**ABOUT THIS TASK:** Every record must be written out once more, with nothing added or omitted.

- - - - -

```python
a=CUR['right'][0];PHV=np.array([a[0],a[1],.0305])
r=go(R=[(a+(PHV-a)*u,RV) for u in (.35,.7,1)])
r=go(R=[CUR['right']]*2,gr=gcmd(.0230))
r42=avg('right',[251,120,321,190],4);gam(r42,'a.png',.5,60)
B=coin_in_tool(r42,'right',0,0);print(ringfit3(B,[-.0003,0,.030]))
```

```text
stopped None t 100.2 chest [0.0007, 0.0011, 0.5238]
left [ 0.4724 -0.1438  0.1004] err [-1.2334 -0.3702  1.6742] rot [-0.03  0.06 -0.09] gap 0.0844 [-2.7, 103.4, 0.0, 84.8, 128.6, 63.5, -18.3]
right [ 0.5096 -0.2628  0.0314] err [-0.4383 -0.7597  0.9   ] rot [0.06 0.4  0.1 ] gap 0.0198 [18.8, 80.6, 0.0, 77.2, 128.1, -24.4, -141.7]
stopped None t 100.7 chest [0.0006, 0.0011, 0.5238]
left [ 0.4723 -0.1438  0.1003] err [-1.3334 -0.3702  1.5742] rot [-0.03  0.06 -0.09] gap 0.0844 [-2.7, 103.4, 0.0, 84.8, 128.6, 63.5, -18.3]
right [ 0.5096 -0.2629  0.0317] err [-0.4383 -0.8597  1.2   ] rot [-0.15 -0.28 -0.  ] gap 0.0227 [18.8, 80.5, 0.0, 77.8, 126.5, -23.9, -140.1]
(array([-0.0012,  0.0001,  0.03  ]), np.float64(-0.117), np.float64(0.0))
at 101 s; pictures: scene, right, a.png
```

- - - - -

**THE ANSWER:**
```python
a=CUR['right'][0];PHV=np.array([a[0],a[1],.0305])
r=go(R=[(a+(PHV-a)*u,RV) for u in (.35,.7,1)])
r=go(R=[CUR['right']]*2,gr=gcmd(.0230))
r42=avg('right',[251,120,321,190],4);gam(r42,'a.png',.5,60)
B=coin_in_tool(r42,'right',0,0);print(ringfit3(B,[-.0003,0,.030]))
```

```text
stopped None t 100.2 chest [0.0007, 0.0011, 0.5238]
left [ 0.4724 -0.1438  0.1004] err [-1.2334 -0.3702  1.6742] rot [-0.03  0.06 -0.09] gap 0.0844 [-2.7, 103.4, 0.0, 84.8, 128.6, 63.5, -18.3]
right [ 0.5096 -0.2628  0.0314] err [-0.4383 -0.7597  0.9   ] rot [0.06 0.4  0.1 ] gap 0.0198 [18.8, 80.6, 0.0, 77.2, 128.1, -24.4, -141.7]
stopped None t 100.7 chest [0.0006, 0.0011, 0.5238]
left [ 0.4723 -0.1438  0.1003] err [-1.3334 -0.3702  1.5742] rot [-0.03  0.06 -0.09] gap 0.0844 [-2.7, 103.4, 0.0, 84.8, 128.6, 63.5, -18.3]
right [ 0.5096 -0.2629  0.0317] err [-0.4383 -0.8597  1.2   ] rot [-0.15 -0.28 -0.  ] gap 0.0227 [18.8, 80.5, 0.0, 77.8, 126.5, -23.9, -140.1]
(array([-0.0012,  0.0001,  0.03  ]), np.float64(-0.117), np.float64(0.0))
at 101 s; pictures: scene, right, a.png
```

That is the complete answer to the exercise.